Ronan O'Gara's La Rochelle one step from first Top 14 title
ON THE CHARGE: La Rochelle's Will Skelton is tackled by Bordeaux's Maxime Lucu during the French Top 14 semi-final at Anoeta Reale Arena stadium in San-Sebastian. Pic: Gaizka Iroz/AFP via Getty Images
A second Champions Cup is not enough for Top 14 side La Rochelle - they have their sights on a first Bouclier de Brennus after negotiating a difficult semi-final against a determined Bordeaux in San Sebastian.
“A Brennus, when you are French, remains the ultimate title,” backs coach Sébastien Boboul said, echoing head coach Ronan O’Gara’s sentiment from earlier in the week, after Saturday’s 24-13 success on a sweltering afternoon in northern Spain.
“It’s the culmination of a marathon. We are missing this title and will work to try to get it.”
The most successful side in French rugby, 21-time champions Toulouse, stand in their way at Stade de France on Saturday night. Ugo Mola’s side fairly marmalised Racing 92 in the first semi-final on Friday night.
As La Rochelle seem to have Leinster’s number, so Toulouse look to have the beating of La Rochelle - January’s 30-7 win at Marcel Deflandre was a first for O’Gara’s side in eight attempts dating back to September 2019.
That losing streak included the Champions Cup and Top 14 finals in 2021, when Toulouse did the double. This year, La Rochelle are the side with twin titles in mind, but Boboul refused to get carried away.
“There are eighty minutes left to play against Toulouse, so there is no euphoria,” he said. “A few years ago, we were new to this level, but now we've been playing finals for three years - we're starting to get used to it.
“We have not had much success against Toulouse in finals, but we will try to ignore that.”
First-half tries from Dillyn Leyds, Pierre Bourgarit and Paul Boudehent, gave O’Gara’s side - featuring almost all their Champions Cup heroes for the first time since that afternoon at the Aviva - a commanding 21-3 first-half lead over Bordeaux at Anoeta Stadium.
It was a performance that threatened to be unnervingly reminiscent of their Champions Cup win in Dublin without the horror show of the first 10 minutes.
But a penalty try and a yellow card early in the second period forced La Rochelle into a long defensive set at a point they had probably expected to pull out of sight. It changed the shape of the game, if not the outcome.
La Rochelle rode the Bordeaux storm that followed without conceding further points, and an Antoine Hastoy penalty gave them an 11-point cushion with as many minutes remaining. From there, they kept their increasingly desperate opponents at arm’s length. This was sang-froid knockout rugby in the energy-sapping Spanish afternoon sun.

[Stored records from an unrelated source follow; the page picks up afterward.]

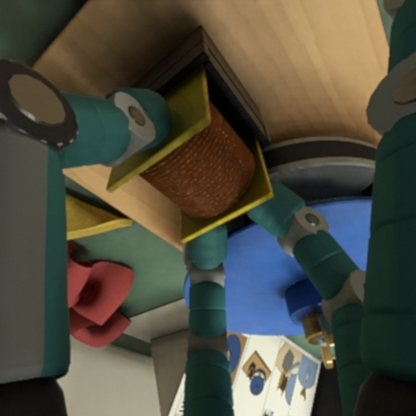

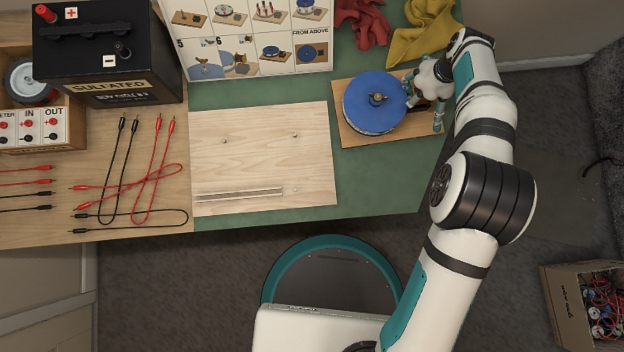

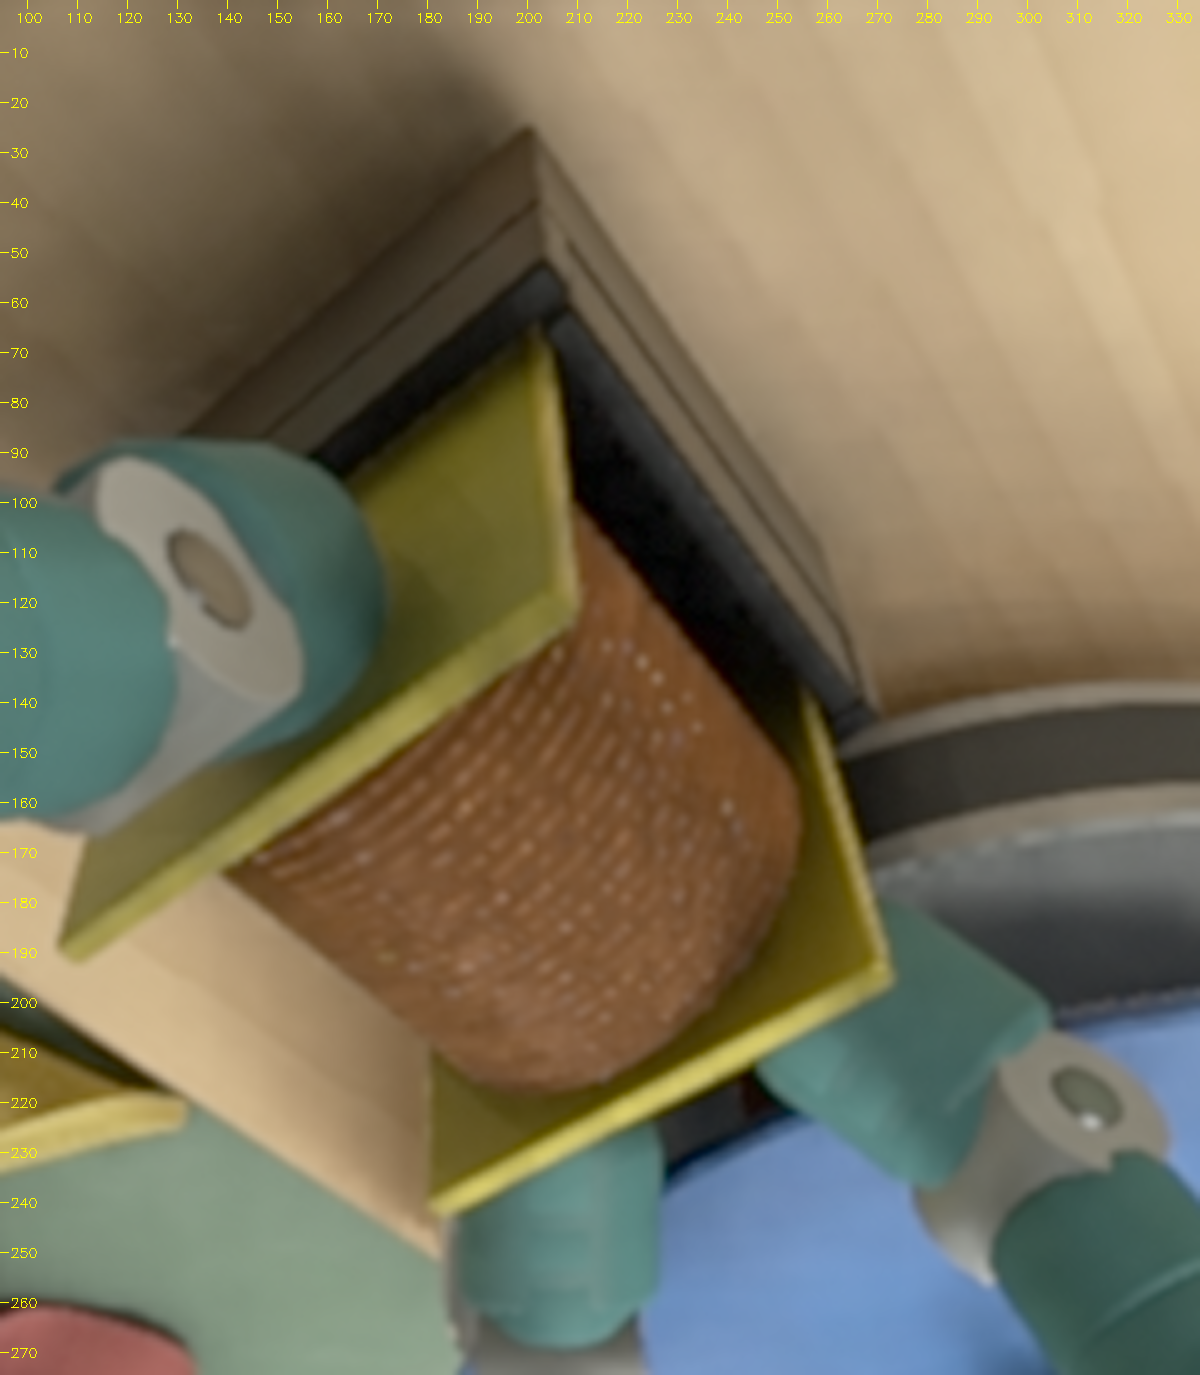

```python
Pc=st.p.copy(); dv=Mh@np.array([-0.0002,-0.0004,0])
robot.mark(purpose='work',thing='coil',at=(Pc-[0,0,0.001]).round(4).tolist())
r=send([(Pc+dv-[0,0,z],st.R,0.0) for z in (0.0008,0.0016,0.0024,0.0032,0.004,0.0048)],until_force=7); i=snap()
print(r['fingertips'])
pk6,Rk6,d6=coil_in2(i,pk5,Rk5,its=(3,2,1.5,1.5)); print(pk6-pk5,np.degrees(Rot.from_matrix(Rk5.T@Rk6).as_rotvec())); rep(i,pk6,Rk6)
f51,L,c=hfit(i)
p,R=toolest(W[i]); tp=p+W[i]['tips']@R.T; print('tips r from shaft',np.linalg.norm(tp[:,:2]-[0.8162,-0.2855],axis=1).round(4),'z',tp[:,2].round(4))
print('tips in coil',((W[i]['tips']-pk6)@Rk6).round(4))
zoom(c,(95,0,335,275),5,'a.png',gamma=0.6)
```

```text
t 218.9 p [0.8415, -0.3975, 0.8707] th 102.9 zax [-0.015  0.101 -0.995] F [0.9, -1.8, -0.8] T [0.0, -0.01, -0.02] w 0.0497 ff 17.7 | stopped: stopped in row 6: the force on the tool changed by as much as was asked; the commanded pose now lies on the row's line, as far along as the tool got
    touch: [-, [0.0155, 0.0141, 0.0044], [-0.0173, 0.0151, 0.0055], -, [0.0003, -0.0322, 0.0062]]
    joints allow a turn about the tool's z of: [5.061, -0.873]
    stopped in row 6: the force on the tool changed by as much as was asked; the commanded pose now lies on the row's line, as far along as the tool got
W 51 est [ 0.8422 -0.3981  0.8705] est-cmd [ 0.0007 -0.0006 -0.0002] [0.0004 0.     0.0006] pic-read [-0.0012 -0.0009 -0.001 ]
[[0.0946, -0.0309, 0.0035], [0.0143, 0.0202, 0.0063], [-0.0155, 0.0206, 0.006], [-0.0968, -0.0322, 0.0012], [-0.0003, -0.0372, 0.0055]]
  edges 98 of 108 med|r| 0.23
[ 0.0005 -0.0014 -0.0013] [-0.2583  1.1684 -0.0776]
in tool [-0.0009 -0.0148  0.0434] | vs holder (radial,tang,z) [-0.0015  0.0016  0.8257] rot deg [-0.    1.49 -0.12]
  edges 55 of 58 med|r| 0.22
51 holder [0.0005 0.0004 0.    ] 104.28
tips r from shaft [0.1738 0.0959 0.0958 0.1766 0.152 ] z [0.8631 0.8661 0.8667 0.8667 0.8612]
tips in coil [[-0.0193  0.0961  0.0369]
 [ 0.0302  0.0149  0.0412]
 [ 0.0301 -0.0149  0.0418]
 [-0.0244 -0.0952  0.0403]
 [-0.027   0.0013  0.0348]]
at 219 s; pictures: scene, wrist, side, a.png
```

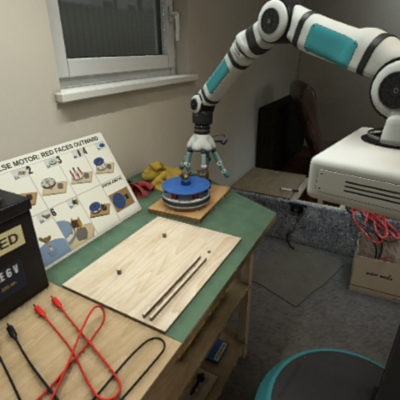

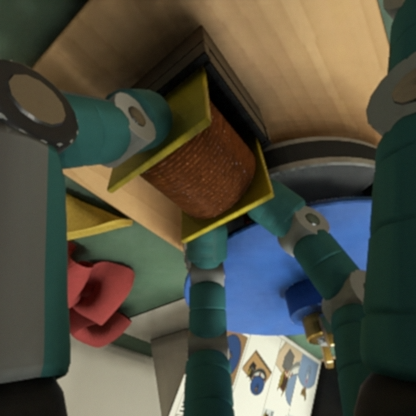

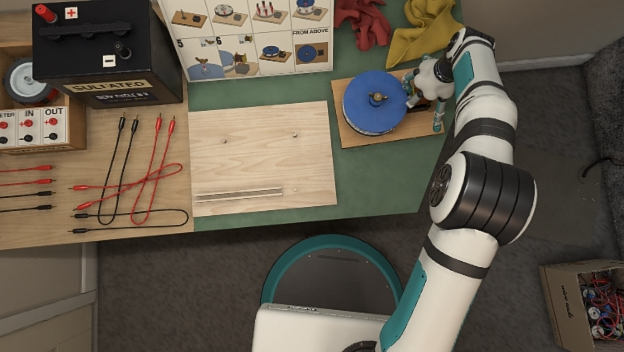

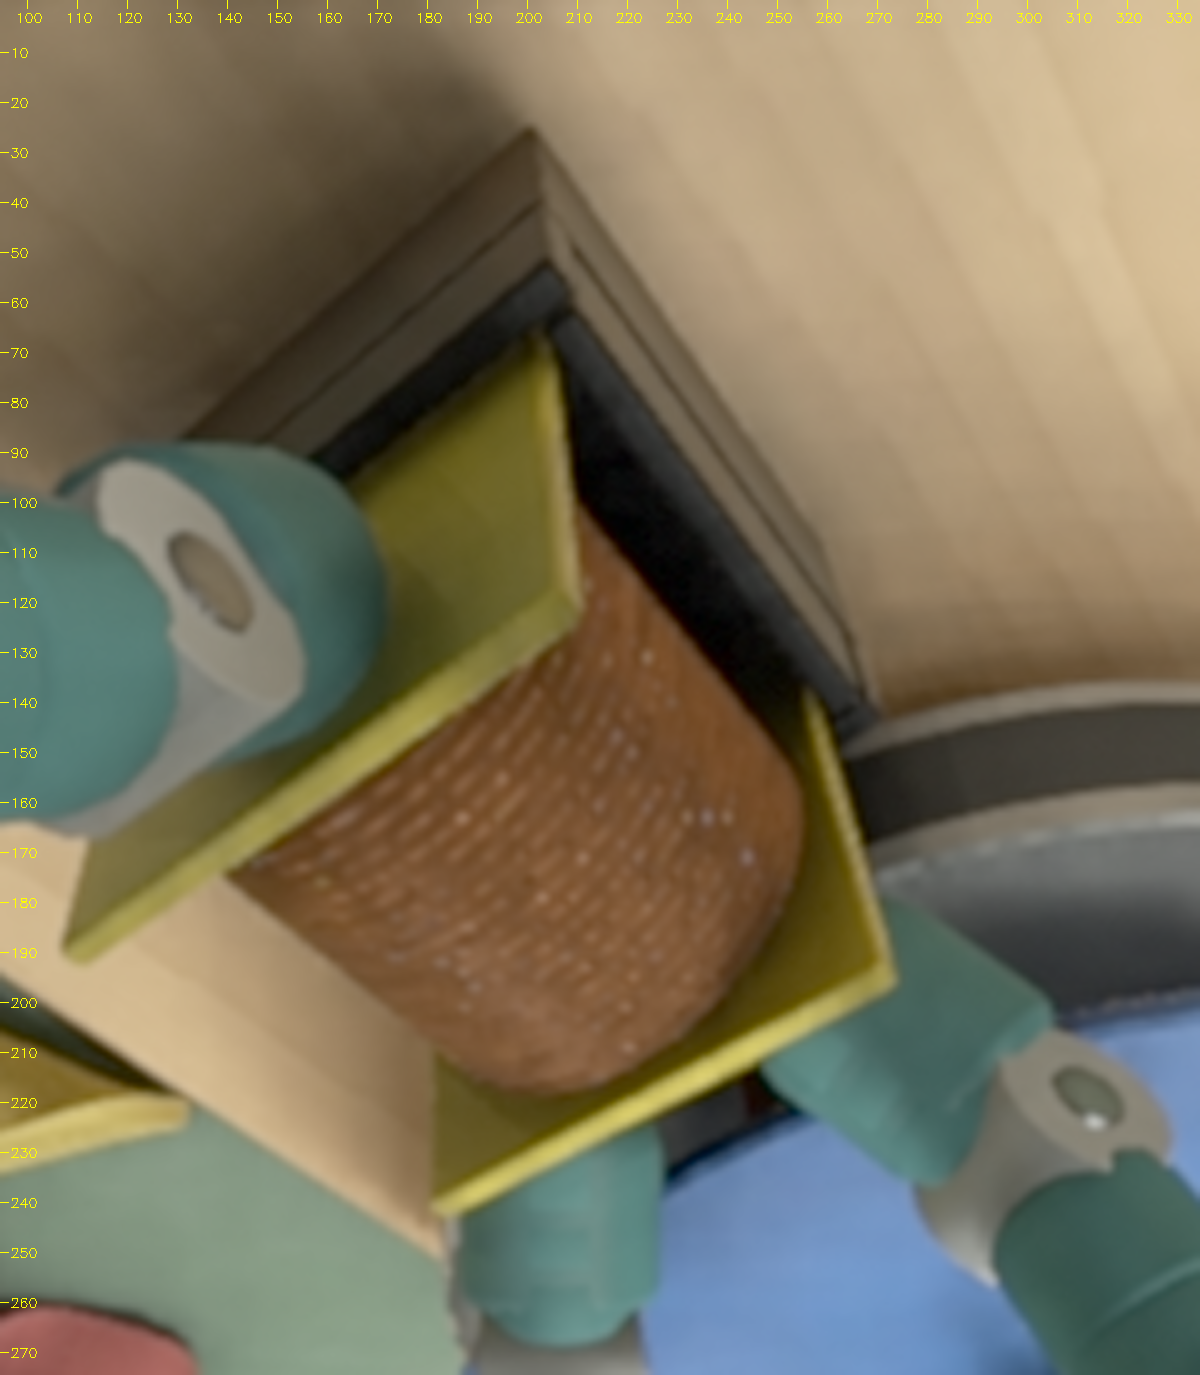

Boboul admitted the Champions Cup heroes had suffered with the heat and intensity in their first match since Dublin.
“We managed the first period well by playing in their camp, with a good kicking game, and putting them under a lot of pressure,” he said. “We did less well in the second period, probably because of the heat, and we lacked rhythm.
“We were playing a semi-final against a team that attacks well, and we hadn't played for three weeks. We lost a bit in the second half.”
The previous evening, Toulouse were just too good for a frantic and frenetic Racing 92. Their five-try 41-14 win was even more straightforward than the result suggests.
Racing were, by captain Gael Fickou’s own post-match admission, comprehensively outplayed all over the Anoeta Stadium. “We knew there was a gap, but not that big," he admitted. “What did we miss? Everything - the contact, the scrum, everything.” Heightened by immediate post-match disappointment though Fickou’s words were, he wasn’t wrong. The biggest-ever Top 14 semi-final victory was no less than Toulouse deserved.
“[Toulouse] weren't a notch above us, they were 10,” Fickou added. “Sometimes you're disappointed, but we are a long way from a title.
“The gap is enormous. It's annoying for [outgoing sporting director Laurent Travers], annoying for those who are leaving. Next season, a new staff comes in, and we've got to get our act together.” Racing have reached the knockout phase in the Top 14 every season since returning to the French top flight in 2009. They have gone on to reach the final just once, winning the Brennus in 2016 in front of a world-record crowd at Camp Nou. Their recent record also includes Champions Cup misses in 2016, 2018 and 2020.
Incoming coach Stuart Lancaster’s mission is deceptively simple: improve the success of the Top 14’s perennial underachievers.
That, however, is a story for next season - which kicks off on August 19, for a three-week run before breaking for the World Cup.
First, a colossal repeat of the 2021 final between the two best sides in the country signs off another marathon domestic campaign in France.